Into
the Wild
Chris
McCandless had just graduated from college when he disposed of pretty much
everything he owned and walked away from his family, never contacting them
again. He spent two years tramping round
America, sleeping rough, performing manual labour and occasionally travelling
just for the sake of it. His dream
throughout that time was to visit Alaska – an Alaska created in his mind by
reading Jack London books – and live in the wilds, living off the land. After almost three months of this, in a
malnutritioned and weakened state, he was poisoned by some of the berries he
had collected and he died in the abandoned bus where he had been living. When his remains were found, and his identity
sort after and discovered, his story found some notoriety, which was bolstered
further when Jon Krakauer expanded a magazine article he had written about
McCandless into a book, Into the Wild.
Sean Penn subsequently turned the book into a film.
The
story caused some controversy. Was
McCandless a naïve fool to head out into the wilderness with few skills and a
romantic notion about casting off the chains of modern society? Or was his romantic dream a noble ambition,
serving as an inspiration for all those disaffected with the turns Western
culture has taken? Krakauer’s superbly
readable, moving and intelligent book paints a more complicated picture of the
young man at its heart. In the end I was
left feeling that this was the unhappy result of that youthful excess of
passion, the belief in an absolutism that detests compromise. Western society, he felt, with its hypocrisy
and greed should be rejected in favour of a life more in tune with and
respectful of nature. To him it was
either black or it was white. Hence the
rejection of his family, a callous and hurtful thing to do, as we can see. But I find it hard to condemn him, as many
people did at the time, because he was young and young people do feel that
passion. To condemn is to judge a young
person’s actions with an old person’s attitude to life, experience condemning
innocence.
McCandless
wasn’t a loner, he was a talker and made friends easily. On his long journey to his lonely death he
touched many lives and affected them for ever.
One in particular was a solitary old man called Ron Franz (in the book). Krakauer writes this about the end of their
friendship:
On
March 14, Franz left McCandless on the shoulder of Interstate 70 outside Grand
Junction and returned to Southern California.
McCandless was thrilled to be on his way north, and he was relieved as
well – relieved that he had again evaded the impending threat of human intimacy,
of friendship and all the messy emotional baggage that comes with it. He had fled the claustrophobic confines of
his family.
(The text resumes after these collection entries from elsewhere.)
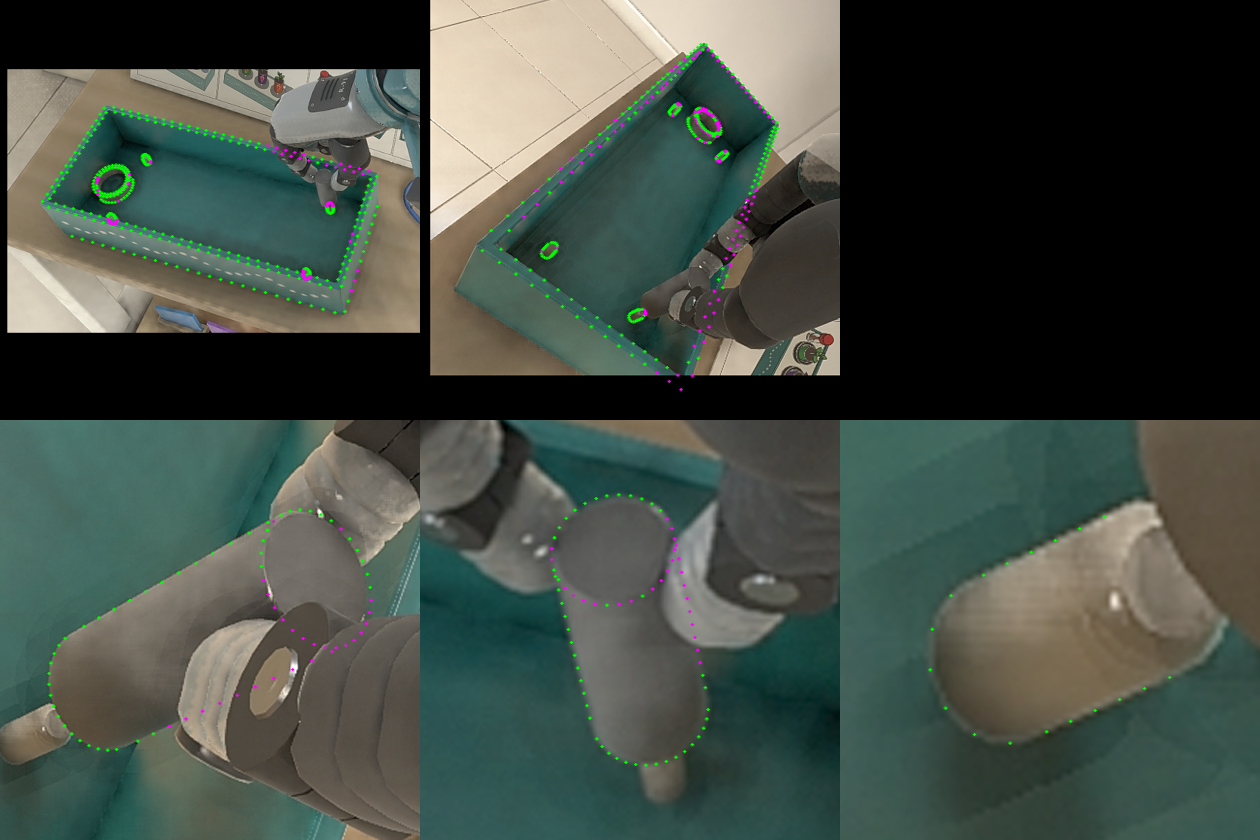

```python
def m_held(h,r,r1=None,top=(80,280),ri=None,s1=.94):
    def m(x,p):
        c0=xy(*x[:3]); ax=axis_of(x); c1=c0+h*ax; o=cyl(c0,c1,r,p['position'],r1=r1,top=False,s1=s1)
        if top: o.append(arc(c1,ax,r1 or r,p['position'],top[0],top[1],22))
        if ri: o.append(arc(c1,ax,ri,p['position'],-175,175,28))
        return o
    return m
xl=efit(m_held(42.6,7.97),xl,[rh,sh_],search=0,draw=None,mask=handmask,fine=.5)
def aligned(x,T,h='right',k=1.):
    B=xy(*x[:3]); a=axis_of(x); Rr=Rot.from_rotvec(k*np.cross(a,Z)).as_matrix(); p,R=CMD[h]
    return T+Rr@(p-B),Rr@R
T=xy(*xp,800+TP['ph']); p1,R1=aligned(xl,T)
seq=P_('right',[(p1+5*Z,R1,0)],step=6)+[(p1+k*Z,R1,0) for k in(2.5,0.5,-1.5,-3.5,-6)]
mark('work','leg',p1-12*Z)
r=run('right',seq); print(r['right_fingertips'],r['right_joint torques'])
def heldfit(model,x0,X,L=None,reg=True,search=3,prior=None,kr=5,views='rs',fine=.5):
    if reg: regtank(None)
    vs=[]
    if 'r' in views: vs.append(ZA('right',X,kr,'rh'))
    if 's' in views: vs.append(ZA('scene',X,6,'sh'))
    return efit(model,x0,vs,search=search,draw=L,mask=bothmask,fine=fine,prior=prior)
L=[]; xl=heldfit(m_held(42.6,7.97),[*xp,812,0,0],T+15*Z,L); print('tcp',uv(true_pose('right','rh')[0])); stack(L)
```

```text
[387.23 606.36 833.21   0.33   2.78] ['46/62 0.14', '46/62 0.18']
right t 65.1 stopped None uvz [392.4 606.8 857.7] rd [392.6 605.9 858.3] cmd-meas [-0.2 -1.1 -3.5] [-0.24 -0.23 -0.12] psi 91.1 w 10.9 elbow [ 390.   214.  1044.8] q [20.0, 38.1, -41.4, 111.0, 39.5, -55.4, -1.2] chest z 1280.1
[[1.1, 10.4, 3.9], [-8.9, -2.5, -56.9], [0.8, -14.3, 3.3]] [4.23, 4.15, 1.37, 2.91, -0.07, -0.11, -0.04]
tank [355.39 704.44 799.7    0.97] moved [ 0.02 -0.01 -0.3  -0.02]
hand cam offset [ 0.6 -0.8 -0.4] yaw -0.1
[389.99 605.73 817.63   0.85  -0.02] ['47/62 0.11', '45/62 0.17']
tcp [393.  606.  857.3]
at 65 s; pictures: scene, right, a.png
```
He had successfully kept Jan
Burres and Wayne Westerberg at arm’s length, flitting out of their lives before
anything was expected of him. And now
he’d slipped painlessly out of Ron Franz’s life as well.
Painlessly,
that is, from McCandless’s perspective – although not from the old man’s. One can only speculate about why Franz became
so attached to McCandless so quickly, but affection he felt was genuine,
intense, unalloyed. Franz had been
living a solitary existence for many years.
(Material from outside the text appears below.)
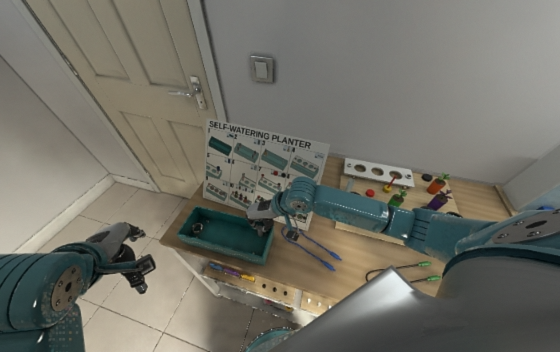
He had no family and few friends.
A disciplined, self-reliant man, he had got on remarkably well despite
his age and solitude. When McCandless came
into his world, however, the boy undermined the man’s meticulously constructed
defenses. Franz relished being with
McCandless, but their burgeoning friendship also reminded him how lonely he’d
been. The boy unmasked the gaping void
in Franz’s life even as he helped fill it.
When McCandless departed as suddenly as he’d arrived, Franz found
himself deeply and unexpectedly hurt.*
These
couple of paragraphs hit me hard, ‘in the heart, where it hurt’, to use Simon
Armitage’s phrase, and I think gets to the core of the book as a story of
loneliness. After McCandless left, Franz
bought an RV and went travelling to, trying to find that companionship he had
found with the boy.
In
the bus, by the body, were many annotated books, including a number by
Tolstoy. In one McCandless had
highlighted a passage: ‘life similar to the life of those around us, merging
with it without a ripple, is genuine life, and an unshared happiness is not
happiness’. He had added, his crucial
insight of his time in the wilderness, ‘HAPPINESS ONLY REAL WHEN SHARED.’ It’s a heart-breaking story, a heart-breaking
film and a heart-breaking book.
*
Excerpt from ‘Into the Wild’, © Jon Krakauer, Pan-Macmillan 1998.